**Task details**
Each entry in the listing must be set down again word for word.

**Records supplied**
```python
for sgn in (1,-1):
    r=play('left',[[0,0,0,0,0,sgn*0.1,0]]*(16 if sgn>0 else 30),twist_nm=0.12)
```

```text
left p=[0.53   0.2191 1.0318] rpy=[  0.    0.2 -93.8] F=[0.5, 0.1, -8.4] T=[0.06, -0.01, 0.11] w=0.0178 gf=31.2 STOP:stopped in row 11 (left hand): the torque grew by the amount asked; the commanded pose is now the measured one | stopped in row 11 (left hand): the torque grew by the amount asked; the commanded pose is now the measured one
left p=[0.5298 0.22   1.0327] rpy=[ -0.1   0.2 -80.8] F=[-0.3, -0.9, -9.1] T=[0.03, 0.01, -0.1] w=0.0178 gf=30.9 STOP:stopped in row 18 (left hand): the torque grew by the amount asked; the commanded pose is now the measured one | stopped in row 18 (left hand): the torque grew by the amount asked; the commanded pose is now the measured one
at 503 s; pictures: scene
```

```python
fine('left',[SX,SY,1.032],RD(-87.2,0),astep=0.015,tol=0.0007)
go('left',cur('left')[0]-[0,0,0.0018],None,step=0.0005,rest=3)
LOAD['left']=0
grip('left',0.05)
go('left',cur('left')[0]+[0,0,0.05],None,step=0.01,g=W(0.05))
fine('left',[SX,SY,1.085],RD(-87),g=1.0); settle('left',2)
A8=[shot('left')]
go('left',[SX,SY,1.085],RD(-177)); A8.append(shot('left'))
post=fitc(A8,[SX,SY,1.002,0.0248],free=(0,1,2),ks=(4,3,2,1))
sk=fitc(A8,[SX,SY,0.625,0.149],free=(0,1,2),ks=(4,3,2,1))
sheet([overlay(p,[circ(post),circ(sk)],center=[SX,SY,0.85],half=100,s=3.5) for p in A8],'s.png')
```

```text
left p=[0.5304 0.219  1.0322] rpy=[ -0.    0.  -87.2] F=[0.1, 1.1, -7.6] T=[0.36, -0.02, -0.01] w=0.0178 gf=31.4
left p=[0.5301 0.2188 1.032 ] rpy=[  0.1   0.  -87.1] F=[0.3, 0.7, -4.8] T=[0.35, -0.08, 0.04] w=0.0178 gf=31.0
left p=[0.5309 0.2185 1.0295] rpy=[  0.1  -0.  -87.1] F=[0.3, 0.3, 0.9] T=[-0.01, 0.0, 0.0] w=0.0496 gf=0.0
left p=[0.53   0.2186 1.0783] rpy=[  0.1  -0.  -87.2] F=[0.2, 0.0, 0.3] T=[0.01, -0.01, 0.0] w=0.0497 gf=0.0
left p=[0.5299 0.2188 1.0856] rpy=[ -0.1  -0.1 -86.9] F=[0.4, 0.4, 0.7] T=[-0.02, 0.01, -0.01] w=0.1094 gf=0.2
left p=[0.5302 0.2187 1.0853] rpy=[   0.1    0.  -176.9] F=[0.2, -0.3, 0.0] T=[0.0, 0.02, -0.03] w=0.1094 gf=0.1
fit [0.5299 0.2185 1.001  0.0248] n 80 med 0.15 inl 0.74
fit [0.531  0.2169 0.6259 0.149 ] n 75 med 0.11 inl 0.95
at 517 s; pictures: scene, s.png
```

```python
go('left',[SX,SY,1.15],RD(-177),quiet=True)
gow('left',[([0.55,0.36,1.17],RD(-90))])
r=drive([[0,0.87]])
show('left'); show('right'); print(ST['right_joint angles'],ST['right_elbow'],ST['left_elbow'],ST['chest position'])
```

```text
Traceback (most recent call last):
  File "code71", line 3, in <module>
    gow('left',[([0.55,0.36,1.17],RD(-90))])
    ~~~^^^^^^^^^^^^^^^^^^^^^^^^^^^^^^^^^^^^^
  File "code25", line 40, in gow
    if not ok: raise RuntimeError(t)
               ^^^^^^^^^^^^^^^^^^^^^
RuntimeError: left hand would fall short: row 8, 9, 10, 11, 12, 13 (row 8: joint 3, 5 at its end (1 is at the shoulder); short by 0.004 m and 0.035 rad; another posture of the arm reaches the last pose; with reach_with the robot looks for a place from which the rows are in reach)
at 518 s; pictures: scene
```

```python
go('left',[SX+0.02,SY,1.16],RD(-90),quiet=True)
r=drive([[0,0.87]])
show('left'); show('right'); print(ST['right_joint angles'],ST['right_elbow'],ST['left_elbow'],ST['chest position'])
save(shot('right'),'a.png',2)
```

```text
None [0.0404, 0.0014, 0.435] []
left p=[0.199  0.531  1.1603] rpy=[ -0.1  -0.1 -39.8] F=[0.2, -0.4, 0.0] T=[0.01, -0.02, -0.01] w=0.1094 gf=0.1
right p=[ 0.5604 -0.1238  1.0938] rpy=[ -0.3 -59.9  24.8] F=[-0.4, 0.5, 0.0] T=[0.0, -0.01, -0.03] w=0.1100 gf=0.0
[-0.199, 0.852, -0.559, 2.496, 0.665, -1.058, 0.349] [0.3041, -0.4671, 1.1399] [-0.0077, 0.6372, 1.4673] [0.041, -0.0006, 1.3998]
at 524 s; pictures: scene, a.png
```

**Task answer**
```python
for sgn in (1,-1):
    r=play('left',[[0,0,0,0,0,sgn*0.1,0]]*(16 if sgn>0 else 30),twist_nm=0.12)
```

```text
left p=[0.53   0.2191 1.0318] rpy=[  0.    0.2 -93.8] F=[0.5, 0.1, -8.4] T=[0.06, -0.01, 0.11] w=0.0178 gf=31.2 STOP:stopped in row 11 (left hand): the torque grew by the amount asked; the commanded pose is now the measured one | stopped in row 11 (left hand): the torque grew by the amount asked; the commanded pose is now the measured one
left p=[0.5298 0.22   1.0327] rpy=[ -0.1   0.2 -80.8] F=[-0.3, -0.9, -9.1] T=[0.03, 0.01, -0.1] w=0.0178 gf=30.9 STOP:stopped in row 18 (left hand): the torque grew by the amount asked; the commanded pose is now the measured one | stopped in row 18 (left hand): the torque grew by the amount asked; the commanded pose is now the measured one
at 503 s; pictures: scene
```

```python
fine('left',[SX,SY,1.032],RD(-87.2,0),astep=0.015,tol=0.0007)
go('left',cur('left')[0]-[0,0,0.0018],None,step=0.0005,rest=3)
LOAD['left']=0
grip('left',0.05)
go('left',cur('left')[0]+[0,0,0.05],None,step=0.01,g=W(0.05))
fine('left',[SX,SY,1.085],RD(-87),g=1.0); settle('left',2)
A8=[shot('left')]
go('left',[SX,SY,1.085],RD(-177)); A8.append(shot('left'))
post=fitc(A8,[SX,SY,1.002,0.0248],free=(0,1,2),ks=(4,3,2,1))
sk=fitc(A8,[SX,SY,0.625,0.149],free=(0,1,2),ks=(4,3,2,1))
sheet([overlay(p,[circ(post),circ(sk)],center=[SX,SY,0.85],half=100,s=3.5) for p in A8],'s.png')
```

```text
left p=[0.5304 0.219  1.0322] rpy=[ -0.    0.  -87.2] F=[0.1, 1.1, -7.6] T=[0.36, -0.02, -0.01] w=0.0178 gf=31.4
left p=[0.5301 0.2188 1.032 ] rpy=[  0.1   0.  -87.1] F=[0.3, 0.7, -4.8] T=[0.35, -0.08, 0.04] w=0.0178 gf=31.0
left p=[0.5309 0.2185 1.0295] rpy=[  0.1  -0.  -87.1] F=[0.3, 0.3, 0.9] T=[-0.01, 0.0, 0.0] w=0.0496 gf=0.0
left p=[0.53   0.2186 1.0783] rpy=[  0.1  -0.  -87.2] F=[0.2, 0.0, 0.3] T=[0.01, -0.01, 0.0] w=0.0497 gf=0.0
left p=[0.5299 0.2188 1.0856] rpy=[ -0.1  -0.1 -86.9] F=[0.4, 0.4, 0.7] T=[-0.02, 0.01, -0.01] w=0.1094 gf=0.2
left p=[0.5302 0.2187 1.0853] rpy=[   0.1    0.  -176.9] F=[0.2, -0.3, 0.0] T=[0.0, 0.02, -0.03] w=0.1094 gf=0.1
fit [0.5299 0.2185 1.001  0.0248] n 80 med 0.15 inl 0.74
fit [0.531  0.2169 0.6259 0.149 ] n 75 med 0.11 inl 0.95
at 517 s; pictures: scene, s.png
```

```python
go('left',[SX,SY,1.15],RD(-177),quiet=True)
gow('left',[([0.55,0.36,1.17],RD(-90))])
r=drive([[0,0.87]])
show('left'); show('right'); print(ST['right_joint angles'],ST['right_elbow'],ST['left_elbow'],ST['chest position'])
```

```text
Traceback (most recent call last):
  File "code71", line 3, in <module>
    gow('left',[([0.55,0.36,1.17],RD(-90))])
    ~~~^^^^^^^^^^^^^^^^^^^^^^^^^^^^^^^^^^^^^
  File "code25", line 40, in gow
    if not ok: raise RuntimeError(t)
               ^^^^^^^^^^^^^^^^^^^^^
RuntimeError: left hand would fall short: row 8, 9, 10, 11, 12, 13 (row 8: joint 3, 5 at its end (1 is at the shoulder); short by 0.004 m and 0.035 rad; another posture of the arm reaches the last pose; with reach_with the robot looks for a place from which the rows are in reach)
at 518 s; pictures: scene
```

```python
go('left',[SX+0.02,SY,1.16],RD(-90),quiet=True)
r=drive([[0,0.87]])
show('left'); show('right'); print(ST['right_joint angles'],ST['right_elbow'],ST['left_elbow'],ST['chest position'])
save(shot('right'),'a.png',2)
```

```text
None [0.0404, 0.0014, 0.435] []
left p=[0.199  0.531  1.1603] rpy=[ -0.1  -0.1 -39.8] F=[0.2, -0.4, 0.0] T=[0.01, -0.02, -0.01] w=0.1094 gf=0.1
right p=[ 0.5604 -0.1238  1.0938] rpy=[ -0.3 -59.9  24.8] F=[-0.4, 0.5, 0.0] T=[0.0, -0.01, -0.03] w=0.1100 gf=0.0
[-0.199, 0.852, -0.559, 2.496, 0.665, -1.058, 0.349] [0.3041, -0.4671, 1.1399] [-0.0077, 0.6372, 1.4673] [0.041, -0.0006, 1.3998]
at 524 s; pictures: scene, a.png
```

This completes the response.